Question

In a throw of dice the probability of getting one in even number of throws is

Answer 1

Hint: In this question, we need to find the probability of getting one in even number of throws. For that, we first find the probability of getting one in the even number of throws that is second throw, fourth throw, the sixth throw and so on then find the required probability.

Formula used:
We have been using the following formulas:
1.To find the sum of infinite series \[{S_n} = \dfrac{a}{{1 - r}}\] where \[r = \dfrac{b}{a}\]

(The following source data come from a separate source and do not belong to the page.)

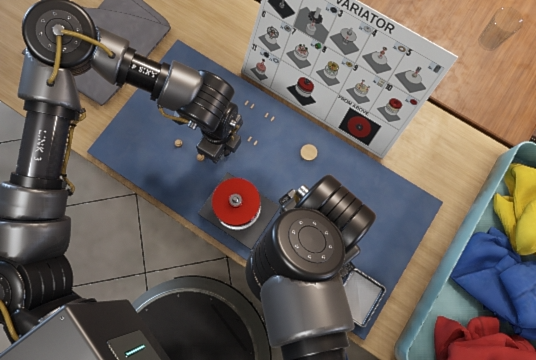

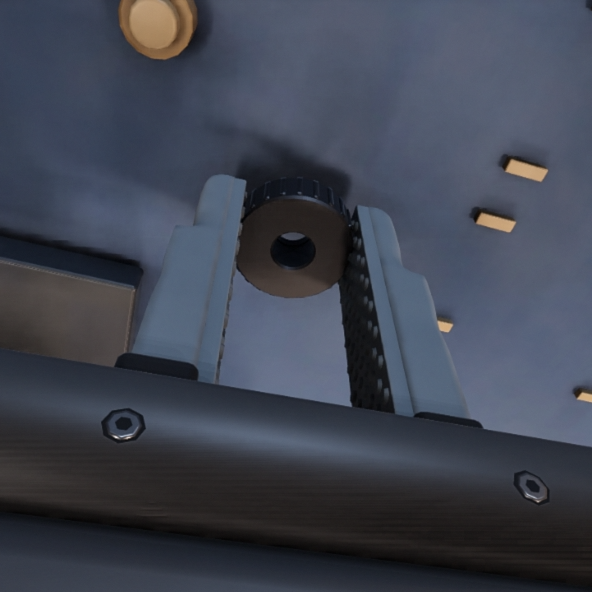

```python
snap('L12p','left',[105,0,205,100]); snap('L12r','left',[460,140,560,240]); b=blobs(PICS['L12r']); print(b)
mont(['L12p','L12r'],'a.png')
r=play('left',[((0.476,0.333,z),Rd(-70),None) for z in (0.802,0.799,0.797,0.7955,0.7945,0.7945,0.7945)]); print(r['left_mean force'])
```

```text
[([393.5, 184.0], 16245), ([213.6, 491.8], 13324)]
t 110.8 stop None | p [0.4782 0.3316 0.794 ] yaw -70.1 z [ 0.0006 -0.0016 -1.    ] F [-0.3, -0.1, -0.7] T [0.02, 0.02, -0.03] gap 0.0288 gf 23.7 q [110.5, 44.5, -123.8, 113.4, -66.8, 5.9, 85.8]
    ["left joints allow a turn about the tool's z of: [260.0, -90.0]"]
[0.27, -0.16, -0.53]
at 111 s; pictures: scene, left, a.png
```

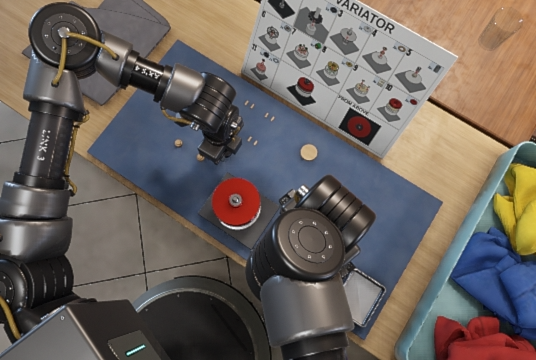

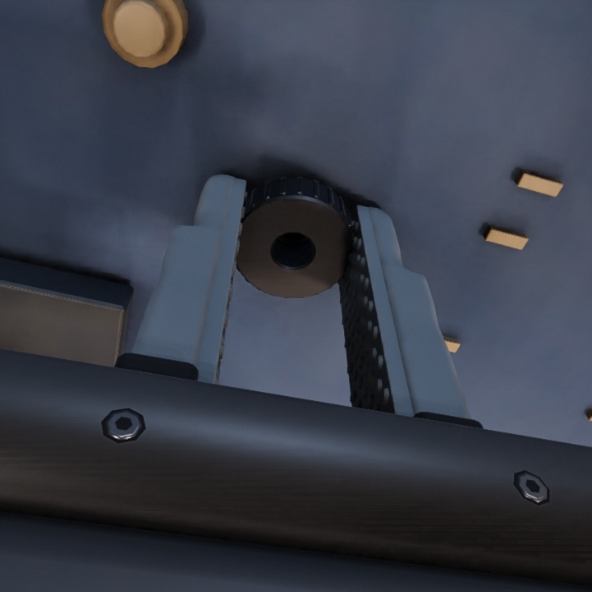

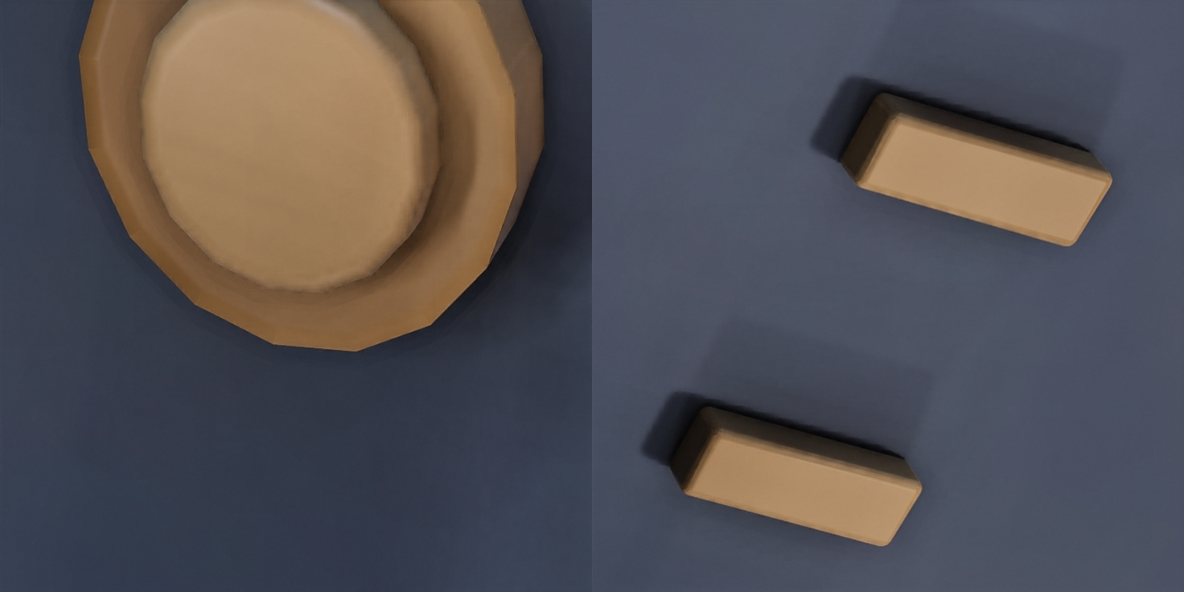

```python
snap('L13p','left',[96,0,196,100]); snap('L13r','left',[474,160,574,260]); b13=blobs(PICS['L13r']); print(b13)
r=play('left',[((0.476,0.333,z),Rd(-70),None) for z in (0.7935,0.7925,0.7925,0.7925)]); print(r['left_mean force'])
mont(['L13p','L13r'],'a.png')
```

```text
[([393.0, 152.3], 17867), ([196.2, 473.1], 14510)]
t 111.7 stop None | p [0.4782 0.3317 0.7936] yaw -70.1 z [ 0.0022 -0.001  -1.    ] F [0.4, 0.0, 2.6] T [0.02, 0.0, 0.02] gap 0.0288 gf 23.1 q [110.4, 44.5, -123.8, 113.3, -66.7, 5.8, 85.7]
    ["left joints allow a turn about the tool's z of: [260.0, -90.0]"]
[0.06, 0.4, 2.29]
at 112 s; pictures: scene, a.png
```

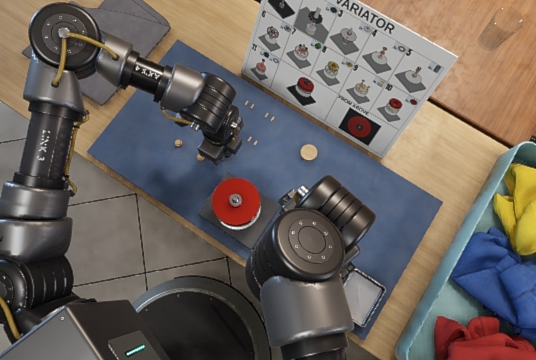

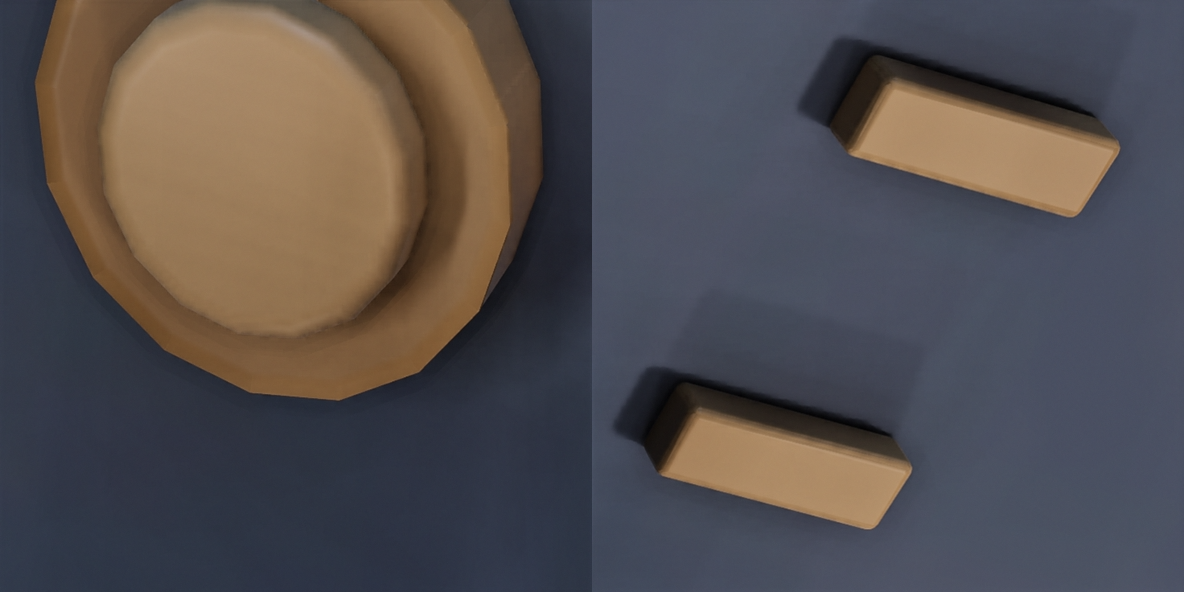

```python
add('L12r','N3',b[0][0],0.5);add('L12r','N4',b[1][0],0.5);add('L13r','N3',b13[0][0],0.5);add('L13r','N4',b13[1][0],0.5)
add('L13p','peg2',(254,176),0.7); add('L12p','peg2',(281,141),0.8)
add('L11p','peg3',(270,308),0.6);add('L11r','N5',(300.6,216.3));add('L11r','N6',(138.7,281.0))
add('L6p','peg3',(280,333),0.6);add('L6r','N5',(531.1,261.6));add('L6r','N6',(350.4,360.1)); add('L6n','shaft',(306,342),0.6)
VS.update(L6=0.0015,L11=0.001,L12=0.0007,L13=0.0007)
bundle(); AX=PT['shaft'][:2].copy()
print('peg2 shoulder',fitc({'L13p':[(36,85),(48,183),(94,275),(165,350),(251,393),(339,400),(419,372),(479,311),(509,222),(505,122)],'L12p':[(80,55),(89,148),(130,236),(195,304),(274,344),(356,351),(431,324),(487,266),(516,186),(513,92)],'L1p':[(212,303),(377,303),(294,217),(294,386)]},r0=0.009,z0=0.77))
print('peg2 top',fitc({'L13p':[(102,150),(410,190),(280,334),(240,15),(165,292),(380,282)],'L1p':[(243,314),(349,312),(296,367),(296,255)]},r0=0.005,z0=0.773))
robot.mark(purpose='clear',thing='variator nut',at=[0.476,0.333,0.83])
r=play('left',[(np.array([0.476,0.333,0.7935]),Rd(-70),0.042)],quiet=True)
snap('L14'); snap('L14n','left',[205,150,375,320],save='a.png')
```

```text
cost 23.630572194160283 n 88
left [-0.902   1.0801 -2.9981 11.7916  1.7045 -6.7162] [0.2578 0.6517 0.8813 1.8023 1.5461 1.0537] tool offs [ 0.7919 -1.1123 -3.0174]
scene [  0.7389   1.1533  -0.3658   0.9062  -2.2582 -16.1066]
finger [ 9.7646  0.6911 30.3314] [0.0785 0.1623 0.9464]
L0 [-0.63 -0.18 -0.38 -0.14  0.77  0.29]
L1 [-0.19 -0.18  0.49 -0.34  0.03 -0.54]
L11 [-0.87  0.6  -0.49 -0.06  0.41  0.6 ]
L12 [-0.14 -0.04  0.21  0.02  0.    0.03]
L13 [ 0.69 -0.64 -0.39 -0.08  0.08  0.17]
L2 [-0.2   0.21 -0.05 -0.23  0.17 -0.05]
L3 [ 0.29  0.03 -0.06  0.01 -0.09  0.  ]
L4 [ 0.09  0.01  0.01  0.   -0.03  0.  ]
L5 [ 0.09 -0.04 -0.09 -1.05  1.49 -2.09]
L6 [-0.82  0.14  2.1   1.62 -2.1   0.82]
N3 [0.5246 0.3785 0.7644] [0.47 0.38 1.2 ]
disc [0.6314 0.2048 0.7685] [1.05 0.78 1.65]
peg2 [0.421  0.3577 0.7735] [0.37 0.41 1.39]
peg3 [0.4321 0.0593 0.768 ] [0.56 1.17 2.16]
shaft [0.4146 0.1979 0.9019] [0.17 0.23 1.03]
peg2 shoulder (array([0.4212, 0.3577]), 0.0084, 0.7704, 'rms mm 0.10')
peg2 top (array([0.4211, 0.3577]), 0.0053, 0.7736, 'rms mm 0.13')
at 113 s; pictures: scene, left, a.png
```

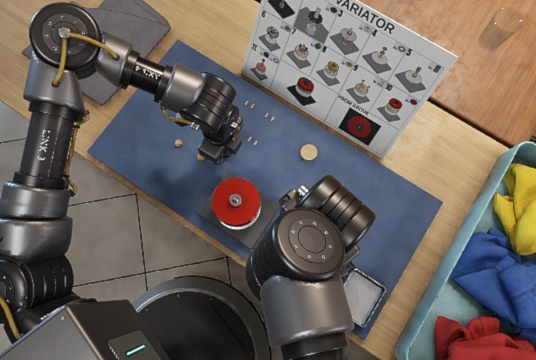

Complete step-by-step solution:
Now we know that the die has a total of six numbers. So, the total number of outcomes \[ = 6\]
Thus, the set of numbers \[ = 1,2,3,4,5,\,\,and\,\,6\]
Now we know that even numbers are those which are divisible by \[2\]
Thus, we can say 2, 4, 6, 8 and so are even numbers.
Now the probability of getting one in the second throw is:
\[\left( {\dfrac{5}{6}} \right)\left( {\dfrac{1}{6}} \right)\]
Now the probability of getting one in the fourth throw is:
\[{\left( {\dfrac{5}{6}} \right)^3}\left( {\dfrac{1}{6}} \right)\]
Now the probability of getting one in the sixth throw is:
\[{\left( {\dfrac{5}{6}} \right)^5}\left( {\dfrac{1}{6}} \right)\]
And so on
Hence, the required probability is \[ = P\left( 2 \right) + P\left( 4 \right) + P\left( 6 \right)...\]
\[
  P\left( 2 \right) + P\left( 4 \right) + P\left( 6 \right)... = {\left( {\dfrac{5}{6}} \right)^1}\left( {\dfrac{1}{6}} \right) + {\left( {\dfrac{5}{6}} \right)^3}\left( {\dfrac{1}{6}} \right) + {\left( {\dfrac{5}{6}} \right)^5}\left( {\dfrac{1}{6}} \right)...\infty \\
   = \left( {\dfrac{1}{6}} \right)\left[ {{{\left( {\dfrac{5}{6}} \right)}^1} + {{\left( {\dfrac{5}{6}} \right)}^3} + {{\left( {\dfrac{5}{6}} \right)}^5}} \right]...\infty
 \]
Now, by using the sum of infinite geometric series \[{S_n} = \dfrac{a}{{1 - r}}\] where \[ r = \dfrac{b}{a}\], the required probability is
\[
  {S_n} = \left( {\dfrac{1}{6}} \right)\left[ {\dfrac{{\dfrac{5}{6}}}{{1 - \dfrac{{25}}{{36}}}}} \right] \\
   = \left( {\dfrac{1}{6}} \right)\left[ {\dfrac{{\dfrac{5}{6}}}{{\dfrac{{36 - 25}}{{36}}}}} \right] \\
   = \left( {\dfrac{1}{6}} \right)\left[ {\dfrac{{\dfrac{5}{6}}}{{\dfrac{{11}}{{36}}}}} \right]
 \]
Now, by simplifying the above expression, we get the required probability:

\[
  {S_n} = \left( {\dfrac{1}{6}} \right)\left[ {\dfrac{5}{6} \times \dfrac{{36}}{{11}}} \right] \\
   = \left( {\dfrac{1}{6}} \right)\left[ {\dfrac{{30}}{{11}}} \right] \\
   = \dfrac{5}{{11}}
 \]
Therefore, the required probability is \[\dfrac{5}{{11}}\]

Note: Natural numbers are divided into two groups: even numbers and odd numbers. Even numbers are those which are completely divisible by 2, whereas odd numbers are those that are not eventually completely divisible by 2.